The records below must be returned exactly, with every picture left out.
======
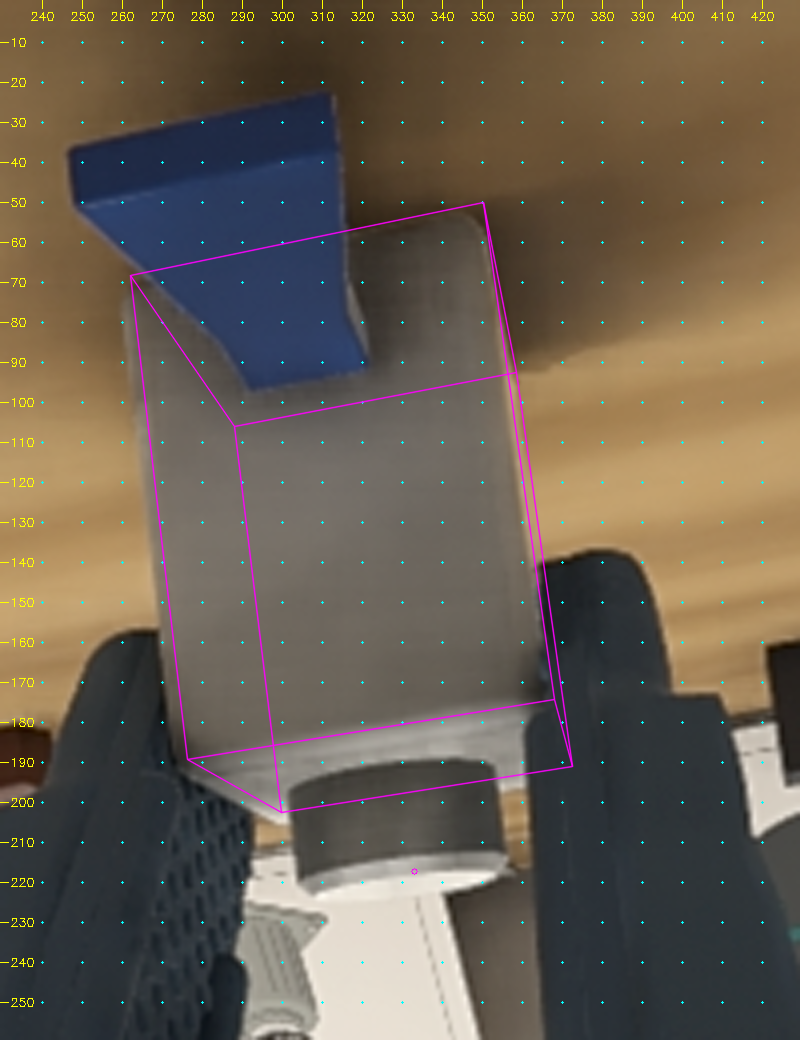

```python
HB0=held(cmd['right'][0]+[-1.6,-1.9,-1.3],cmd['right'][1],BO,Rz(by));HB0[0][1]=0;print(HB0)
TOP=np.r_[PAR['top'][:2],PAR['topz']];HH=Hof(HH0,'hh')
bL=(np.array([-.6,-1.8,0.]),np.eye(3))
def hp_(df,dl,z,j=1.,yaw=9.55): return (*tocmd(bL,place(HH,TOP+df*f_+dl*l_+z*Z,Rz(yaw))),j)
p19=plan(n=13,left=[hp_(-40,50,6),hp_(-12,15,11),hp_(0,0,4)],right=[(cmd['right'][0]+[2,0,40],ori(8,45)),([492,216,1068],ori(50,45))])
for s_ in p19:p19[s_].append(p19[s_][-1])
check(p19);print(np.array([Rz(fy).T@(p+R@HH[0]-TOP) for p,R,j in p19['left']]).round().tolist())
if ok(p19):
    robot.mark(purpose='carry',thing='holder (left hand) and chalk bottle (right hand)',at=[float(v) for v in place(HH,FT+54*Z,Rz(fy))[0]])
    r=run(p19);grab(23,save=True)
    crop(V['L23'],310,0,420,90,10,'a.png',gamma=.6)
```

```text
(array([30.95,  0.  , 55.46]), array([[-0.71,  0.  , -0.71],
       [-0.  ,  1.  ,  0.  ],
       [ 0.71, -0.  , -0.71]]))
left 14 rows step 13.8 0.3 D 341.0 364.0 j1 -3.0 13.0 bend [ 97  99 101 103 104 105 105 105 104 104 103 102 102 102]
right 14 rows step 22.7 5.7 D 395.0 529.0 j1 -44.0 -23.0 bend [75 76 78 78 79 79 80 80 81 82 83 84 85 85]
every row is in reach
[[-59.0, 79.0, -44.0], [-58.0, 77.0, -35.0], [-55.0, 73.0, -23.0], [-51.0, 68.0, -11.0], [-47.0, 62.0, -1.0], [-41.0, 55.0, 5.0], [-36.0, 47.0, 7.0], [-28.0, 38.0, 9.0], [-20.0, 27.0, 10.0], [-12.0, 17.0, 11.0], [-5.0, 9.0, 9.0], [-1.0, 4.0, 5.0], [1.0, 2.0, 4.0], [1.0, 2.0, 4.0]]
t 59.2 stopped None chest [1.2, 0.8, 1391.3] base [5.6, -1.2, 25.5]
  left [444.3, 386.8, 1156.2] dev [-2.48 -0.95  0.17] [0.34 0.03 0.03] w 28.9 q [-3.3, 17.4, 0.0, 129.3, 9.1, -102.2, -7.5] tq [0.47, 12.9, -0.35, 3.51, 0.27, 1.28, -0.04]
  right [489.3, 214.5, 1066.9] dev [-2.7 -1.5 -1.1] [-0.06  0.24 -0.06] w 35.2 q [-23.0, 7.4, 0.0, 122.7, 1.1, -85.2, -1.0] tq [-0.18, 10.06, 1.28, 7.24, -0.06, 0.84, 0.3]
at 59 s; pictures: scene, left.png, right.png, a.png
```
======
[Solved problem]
```python
HB0=held(cmd['right'][0]+[-1.6,-1.9,-1.3],cmd['right'][1],BO,Rz(by));HB0[0][1]=0;print(HB0)
TOP=np.r_[PAR['top'][:2],PAR['topz']];HH=Hof(HH0,'hh')
bL=(np.array([-.6,-1.8,0.]),np.eye(3))
def hp_(df,dl,z,j=1.,yaw=9.55): return (*tocmd(bL,place(HH,TOP+df*f_+dl*l_+z*Z,Rz(yaw))),j)
p19=plan(n=13,left=[hp_(-40,50,6),hp_(-12,15,11),hp_(0,0,4)],right=[(cmd['right'][0]+[2,0,40],ori(8,45)),([492,216,1068],ori(50,45))])
for s_ in p19:p19[s_].append(p19[s_][-1])
check(p19);print(np.array([Rz(fy).T@(p+R@HH[0]-TOP) for p,R,j in p19['left']]).round().tolist())
if ok(p19):
    robot.mark(purpose='carry',thing='holder (left hand) and chalk bottle (right hand)',at=[float(v) for v in place(HH,FT+54*Z,Rz(fy))[0]])
    r=run(p19);grab(23,save=True)
    crop(V['L23'],310,0,420,90,10,'a.png',gamma=.6)
```

```text
(array([30.95,  0.  , 55.46]), array([[-0.71,  0.  , -0.71],
       [-0.  ,  1.  ,  0.  ],
       [ 0.71, -0.  , -0.71]]))
left 14 rows step 13.8 0.3 D 341.0 364.0 j1 -3.0 13.0 bend [ 97  99 101 103 104 105 105 105 104 104 103 102 102 102]
right 14 rows step 22.7 5.7 D 395.0 529.0 j1 -44.0 -23.0 bend [75 76 78 78 79 79 80 80 81 82 83 84 85 85]
every row is in reach
[[-59.0, 79.0, -44.0], [-58.0, 77.0, -35.0], [-55.0, 73.0, -23.0], [-51.0, 68.0, -11.0], [-47.0, 62.0, -1.0], [-41.0, 55.0, 5.0], [-36.0, 47.0, 7.0], [-28.0, 38.0, 9.0], [-20.0, 27.0, 10.0], [-12.0, 17.0, 11.0], [-5.0, 9.0, 9.0], [-1.0, 4.0, 5.0], [1.0, 2.0, 4.0], [1.0, 2.0, 4.0]]
t 59.2 stopped None chest [1.2, 0.8, 1391.3] base [5.6, -1.2, 25.5]
  left [444.3, 386.8, 1156.2] dev [-2.48 -0.95  0.17] [0.34 0.03 0.03] w 28.9 q [-3.3, 17.4, 0.0, 129.3, 9.1, -102.2, -7.5] tq [0.47, 12.9, -0.35, 3.51, 0.27, 1.28, -0.04]
  right [489.3, 214.5, 1066.9] dev [-2.7 -1.5 -1.1] [-0.06  0.24 -0.06] w 35.2 q [-23.0, 7.4, 0.0, 122.7, 1.1, -85.2, -1.0] tq [-0.18, 10.06, 1.28, 7.24, -0.06, 0.84, 0.3]
at 59 s; pictures: scene, left.png, right.png, a.png
```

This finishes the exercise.